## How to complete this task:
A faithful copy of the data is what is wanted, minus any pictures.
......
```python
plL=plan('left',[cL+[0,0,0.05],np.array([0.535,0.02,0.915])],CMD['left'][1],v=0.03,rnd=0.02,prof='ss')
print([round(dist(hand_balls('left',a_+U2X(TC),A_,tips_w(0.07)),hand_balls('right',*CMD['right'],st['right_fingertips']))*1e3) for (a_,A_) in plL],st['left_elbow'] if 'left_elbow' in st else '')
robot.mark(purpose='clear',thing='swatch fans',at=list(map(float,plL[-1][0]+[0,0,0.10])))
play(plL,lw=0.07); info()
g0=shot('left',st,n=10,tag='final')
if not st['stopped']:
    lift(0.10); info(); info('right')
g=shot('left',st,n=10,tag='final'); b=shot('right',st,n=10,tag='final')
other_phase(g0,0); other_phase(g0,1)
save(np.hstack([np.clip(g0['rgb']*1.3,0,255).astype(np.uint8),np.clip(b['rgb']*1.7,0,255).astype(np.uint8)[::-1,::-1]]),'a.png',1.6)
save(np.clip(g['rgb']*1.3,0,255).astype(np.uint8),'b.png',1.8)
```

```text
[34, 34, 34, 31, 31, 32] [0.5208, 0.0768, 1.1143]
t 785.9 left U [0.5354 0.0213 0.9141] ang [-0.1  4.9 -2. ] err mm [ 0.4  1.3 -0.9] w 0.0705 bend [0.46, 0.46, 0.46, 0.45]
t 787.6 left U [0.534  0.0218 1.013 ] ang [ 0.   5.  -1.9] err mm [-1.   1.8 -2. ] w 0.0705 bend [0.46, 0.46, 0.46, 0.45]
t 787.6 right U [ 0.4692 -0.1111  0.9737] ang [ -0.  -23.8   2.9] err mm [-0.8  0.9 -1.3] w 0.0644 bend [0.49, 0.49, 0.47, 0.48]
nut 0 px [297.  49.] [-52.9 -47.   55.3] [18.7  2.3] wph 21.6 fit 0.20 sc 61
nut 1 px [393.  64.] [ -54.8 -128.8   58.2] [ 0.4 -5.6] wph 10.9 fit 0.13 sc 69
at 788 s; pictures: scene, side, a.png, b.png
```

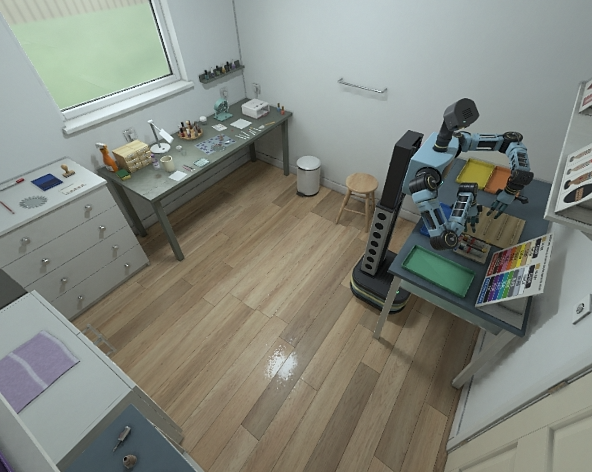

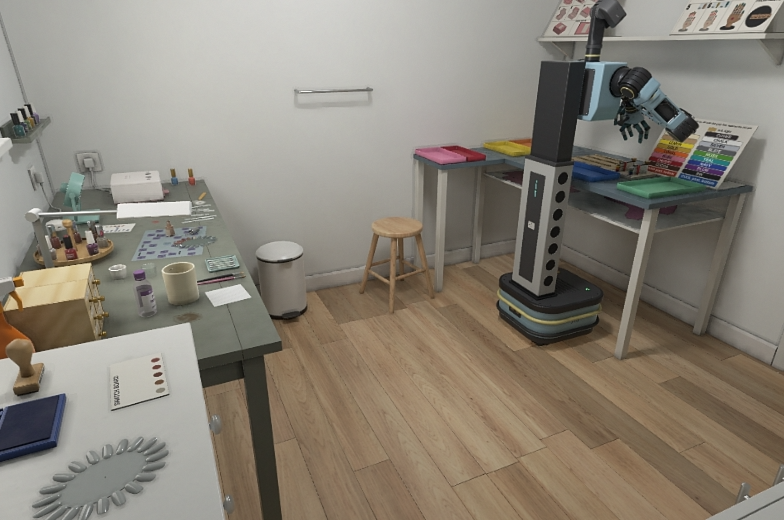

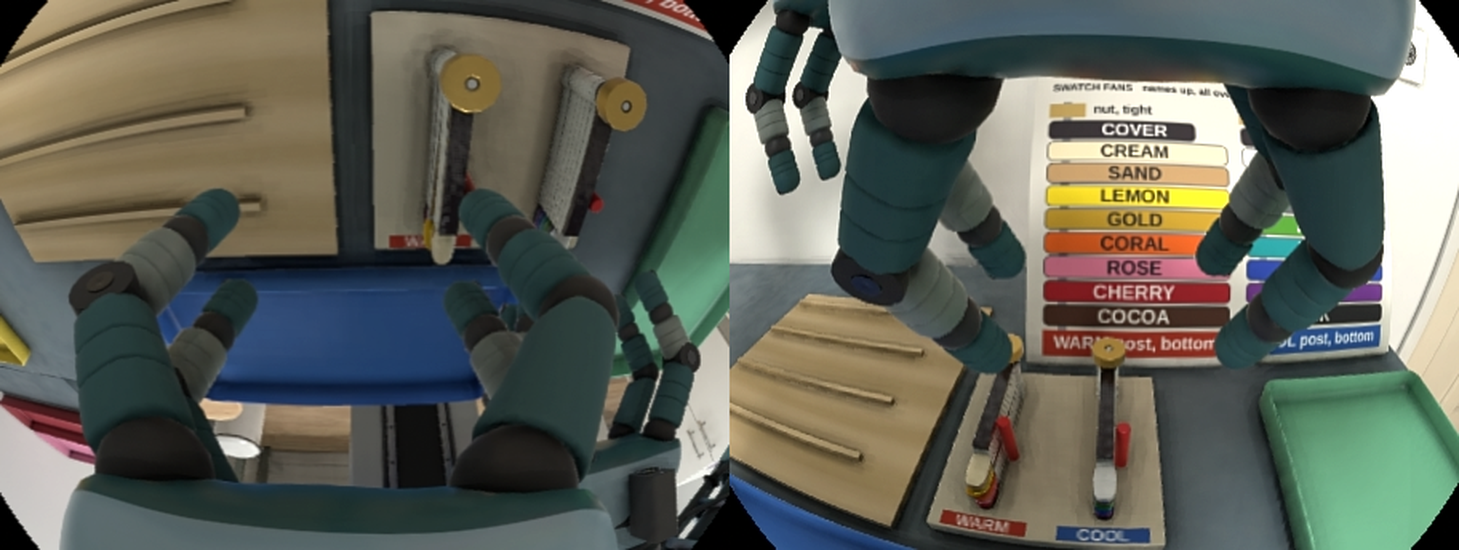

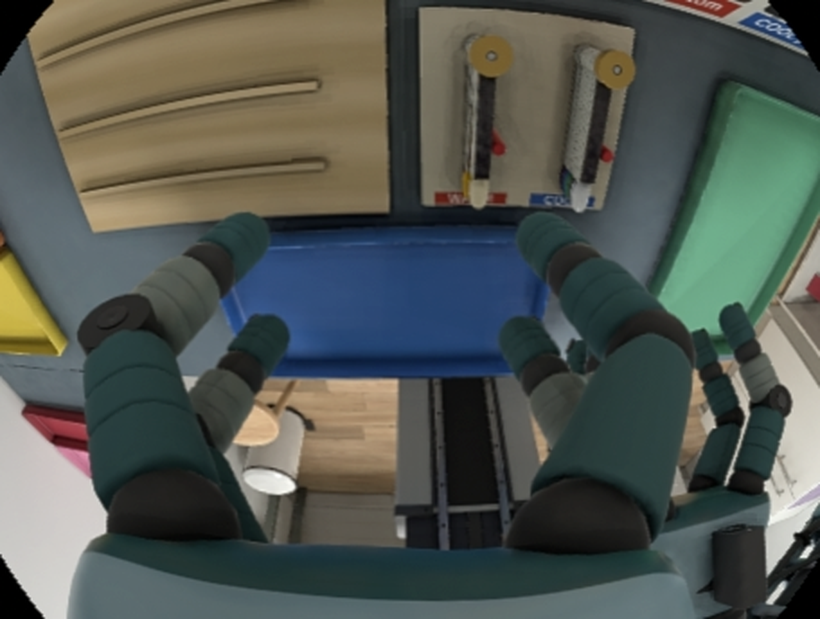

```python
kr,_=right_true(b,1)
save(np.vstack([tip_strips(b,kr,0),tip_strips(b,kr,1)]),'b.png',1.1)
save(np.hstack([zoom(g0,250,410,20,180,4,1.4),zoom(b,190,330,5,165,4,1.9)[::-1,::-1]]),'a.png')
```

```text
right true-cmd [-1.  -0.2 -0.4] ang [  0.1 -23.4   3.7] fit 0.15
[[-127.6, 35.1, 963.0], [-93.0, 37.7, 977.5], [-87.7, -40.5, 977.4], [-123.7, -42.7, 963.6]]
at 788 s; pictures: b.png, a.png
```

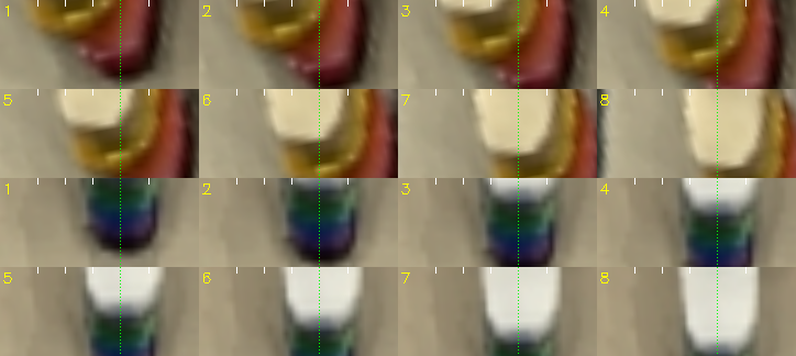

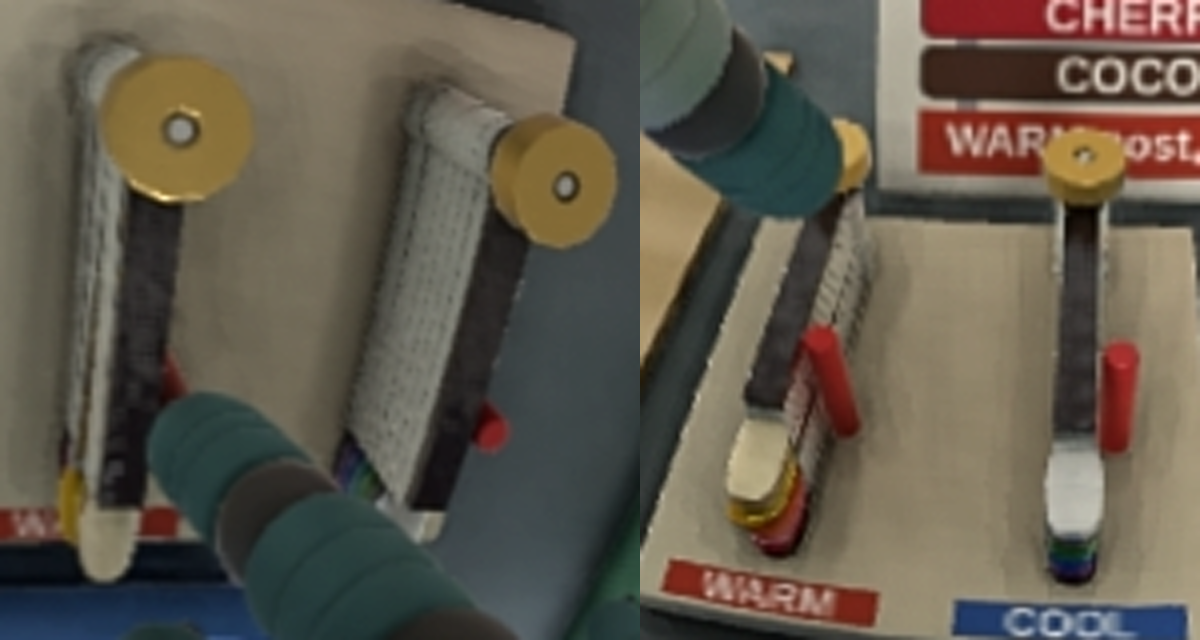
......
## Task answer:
```python
plL=plan('left',[cL+[0,0,0.05],np.array([0.535,0.02,0.915])],CMD['left'][1],v=0.03,rnd=0.02,prof='ss')
print([round(dist(hand_balls('left',a_+U2X(TC),A_,tips_w(0.07)),hand_balls('right',*CMD['right'],st['right_fingertips']))*1e3) for (a_,A_) in plL],st['left_elbow'] if 'left_elbow' in st else '')
robot.mark(purpose='clear',thing='swatch fans',at=list(map(float,plL[-1][0]+[0,0,0.10])))
play(plL,lw=0.07); info()
g0=shot('left',st,n=10,tag='final')
if not st['stopped']:
    lift(0.10); info(); info('right')
g=shot('left',st,n=10,tag='final'); b=shot('right',st,n=10,tag='final')
other_phase(g0,0); other_phase(g0,1)
save(np.hstack([np.clip(g0['rgb']*1.3,0,255).astype(np.uint8),np.clip(b['rgb']*1.7,0,255).astype(np.uint8)[::-1,::-1]]),'a.png',1.6)
save(np.clip(g['rgb']*1.3,0,255).astype(np.uint8),'b.png',1.8)
```

```text
[34, 34, 34, 31, 31, 32] [0.5208, 0.0768, 1.1143]
t 785.9 left U [0.5354 0.0213 0.9141] ang [-0.1  4.9 -2. ] err mm [ 0.4  1.3 -0.9] w 0.0705 bend [0.46, 0.46, 0.46, 0.45]
t 787.6 left U [0.534  0.0218 1.013 ] ang [ 0.   5.  -1.9] err mm [-1.   1.8 -2. ] w 0.0705 bend [0.46, 0.46, 0.46, 0.45]
t 787.6 right U [ 0.4692 -0.1111  0.9737] ang [ -0.  -23.8   2.9] err mm [-0.8  0.9 -1.3] w 0.0644 bend [0.49, 0.49, 0.47, 0.48]
nut 0 px [297.  49.] [-52.9 -47.   55.3] [18.7  2.3] wph 21.6 fit 0.20 sc 61
nut 1 px [393.  64.] [ -54.8 -128.8   58.2] [ 0.4 -5.6] wph 10.9 fit 0.13 sc 69
at 788 s; pictures: scene, side, a.png, b.png
```





```python
kr,_=right_true(b,1)
save(np.vstack([tip_strips(b,kr,0),tip_strips(b,kr,1)]),'b.png',1.1)
save(np.hstack([zoom(g0,250,410,20,180,4,1.4),zoom(b,190,330,5,165,4,1.9)[::-1,::-1]]),'a.png')
```

```text
right true-cmd [-1.  -0.2 -0.4] ang [  0.1 -23.4   3.7] fit 0.15
[[-127.6, 35.1, 963.0], [-93.0, 37.7, 977.5], [-87.7, -40.5, 977.4], [-123.7, -42.7, 963.6]]
at 788 s; pictures: b.png, a.png
```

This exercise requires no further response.